11月初,一个小分队奉中央之命,直奔保卫局。任务只有一句话:全面接管,立即释人。枪口重新对外,内部锁链当场折断。几日后,瘦削却依旧神采奕奕的刘志丹走出土城。他向前线扛着枪、满身尘土的警卫员问:“总前委在哪儿?” 对方脱口而出:“首长就在瓦窑堡!” 这一路,寒风扑面,他仍快步前行,恨不得立刻回到阵地。
12月13日,瓦窑堡的窑洞里油灯闪烁。刘志丹举手敬礼:“报告首长,刘志丹归队!”对面的身影站起身:“好,你回来了,这才像话。”短短一句,把压在胸口的沉闷尽数击散。

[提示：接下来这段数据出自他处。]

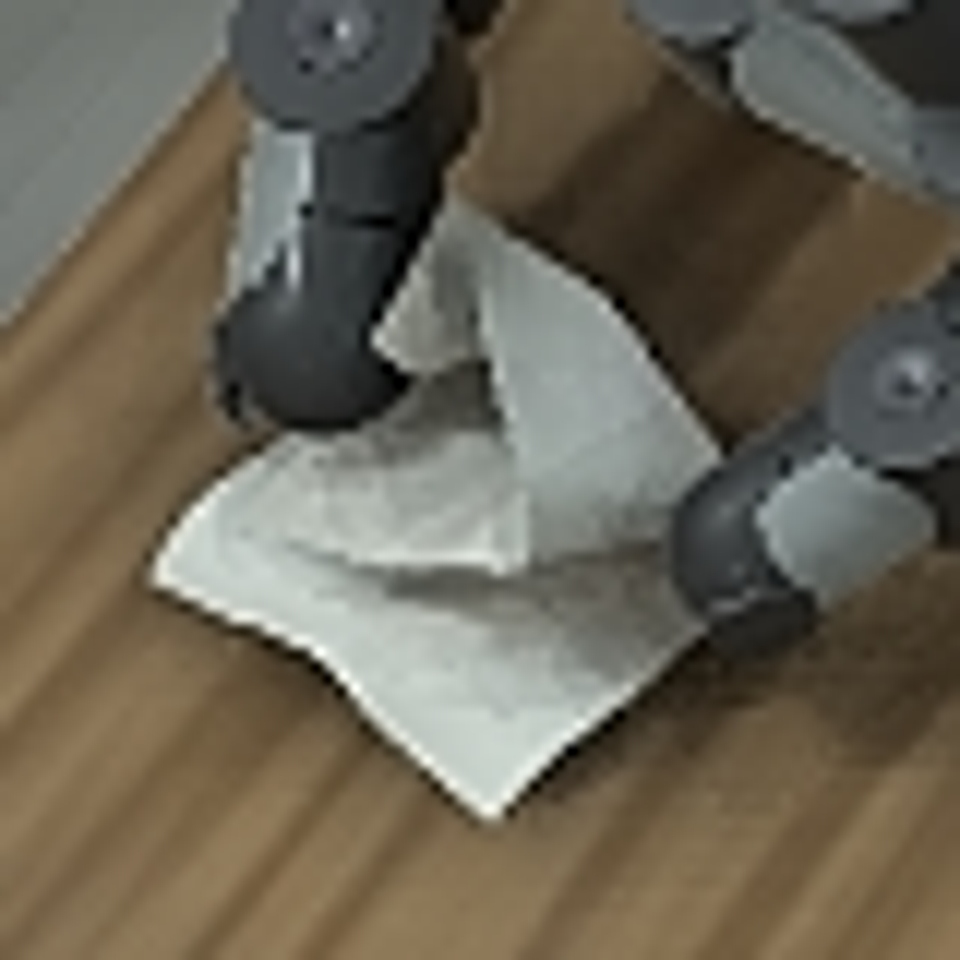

同桂荣那晚也赶到,递上一双半干的粗布棉鞋,她轻声说:“外边冷,您得替大伙顶住风啊。”毛泽东笑了笑:“这鞋替千军万马带来温暖。”
随后的冬训、春防,刘志丹像装了弹簧。对内整编杂牌部队,对外扫清陕北多股敌伪。进入1936年,红军发起东征。雨雪交加,黄河结冰,他率部强渡洪流,一举拔掉晋西北多处据点。中阳县三交镇激战,敌军动用炮火与毒气弹,天空灰暗如铅。4月14日傍晚,刘志丹在前沿指挥时中弹,坠马时年仅33岁。

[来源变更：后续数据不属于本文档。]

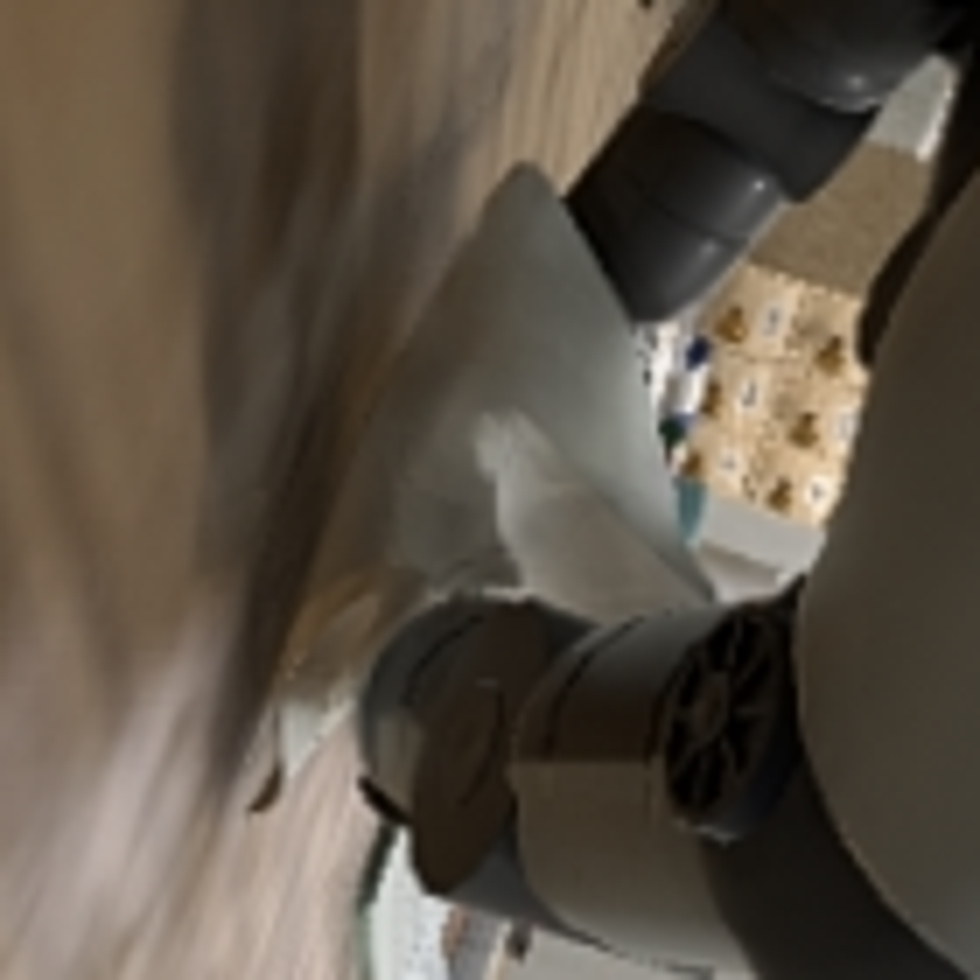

噩耗传来,前敌指挥部的氛围像被拧紧的弓弦。有人哽咽地说:“志丹把根据地看得比命还重。”另一个声音回应:“他的地盘,我们不能失。”几周后,部队完成收殓,在瓦窑堡西北高地掩埋烈士遗体,丘上插一面粗糙的红旗,迎风猎猎。次年春,中央机关迁至延安。有人统计,这片黄土地上聚拢了数万青壮,枪口同向华北。
值得一提的是,志丹离去后,他的那套山地作战经验却被完整保留下来:机动突袭、分散包围、依托乡土、昼伏夜袭。这些打法,后来在抗日战争的晋绥、晋察冀、陕甘宁边区屡屡奏效,是研究战略的军官们常挂在嘴边的“西北范本”。

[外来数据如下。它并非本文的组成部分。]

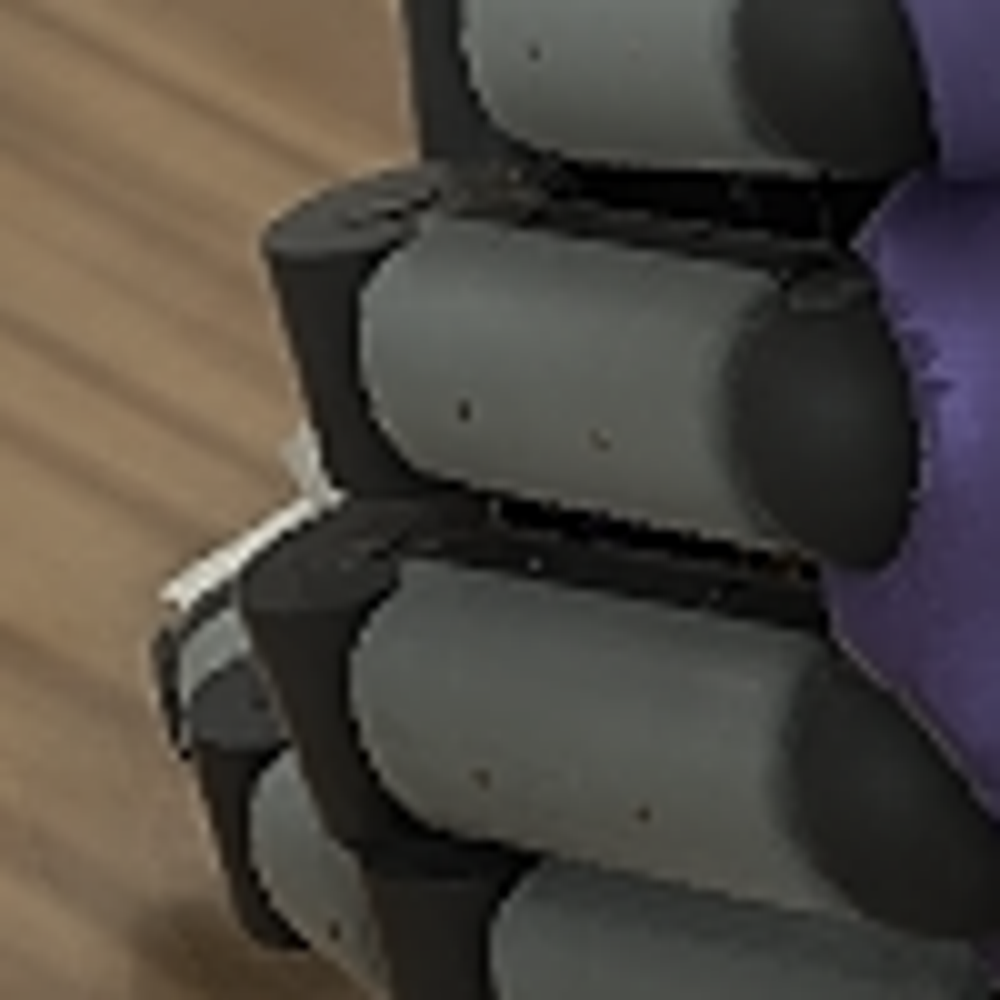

对于这位早逝的战友,毛泽东多次在干部会议上提到:“陕北可站得住,靠的是群众,靠的是打出来的地盘。”1950年代,他赴西安途中特意绕道志丹县,看着山头的松柏停了半晌才转身。那一年,同桂荣带着女儿受邀进京,她在怀仁堂侧厅坐下,周总理递上一杯热茶,“嫂子,志丹的心愿,我们都会接着干下去。”几句家常,却让旁人噤声良久。
半个世纪过去,陕北黄土依旧飞扬。曾经的战马蹄声早已散去,但那片土地上留下的沟壑与堡寨,仍在无声地述说着一段被硝烟淬炼的坚持——既有刀光剑影,也有及时而果决的纠偏。刘志丹的名字刻在石碑上,更镌刻在西北根据地的版图之中。